ERC-2535 vs LSP·17 Ethereum/EVM standard comparison
Both let a contract grow new functions after deployment. Diamonds use a delegatecall router with shared storage; LSP17 uses a fallback router with per-selector extension contracts and ERC-725Y registration.
Spec diff.
| ERC-2535 | LSP·17 | |
|---|---|---|
| extension mechanism | delegatecall to facet by selector | CALL (or DELEGATECALL) to extension by selector |
| storage | shared with facets (layout discipline required) | extension keeps its own (CALL flavor) |
| registration | diamondCut by owner | ERC-725Y setData (permissioned by LSP6) |
| upgrade authority over base bytecode | diamond owner can replace facets | none — base is immutable, extensions are additive |
| permissioning | single diamondCut function — gated by an owner / role | per-selector setData on ERC-725Y — granular grants per extension |
Same problem, different metaphors
Diamonds make the base contract a router. Every call goes through delegatecall to a
facet that shares the diamond’s storage. Adding behavior is diamondCut. Upgrading is
diamondCut. The upgrade authority is permanent and routine.
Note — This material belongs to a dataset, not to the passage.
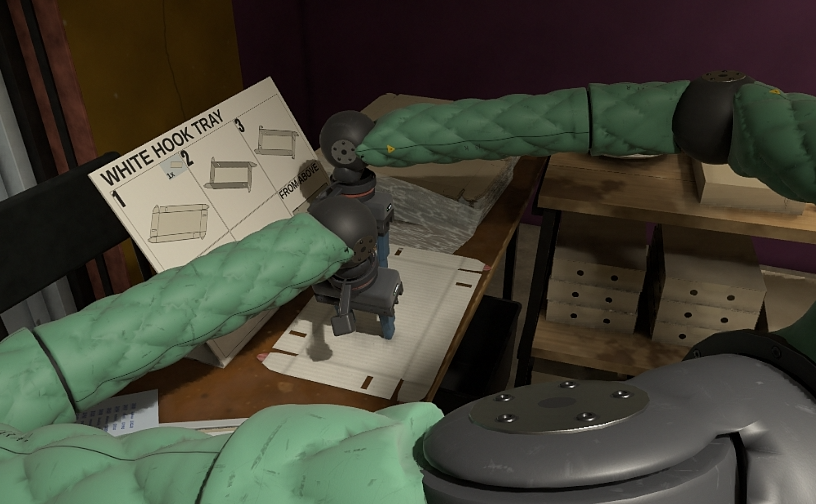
LSP17 makes unknown function calls the router. Known functions execute as base bytecode.
Unknown function selectors hit the fallback, which looks up an extension contract registered
in ERC-725Y. Adding behavior is setData (gated by LSP6 in a Universal Profile). The base
bytecode is never replaced.
When the difference matters
For a token protocol that needs to fix bugs in the base contract, diamonds give you the upgrade lever — and your users live with the upgrade authority. LSP17 doesn’t give you that lever, which is the point: if the base is wrong, the base is wrong forever, and the extension surface compensates by being additive.
For account contracts, LSP17 is the better fit. A Universal Profile that adds a new signature verifier or a new asset receiver does it by registering an LSP17 extension. No upgrade key over the account itself. No diamond storage layout to manage.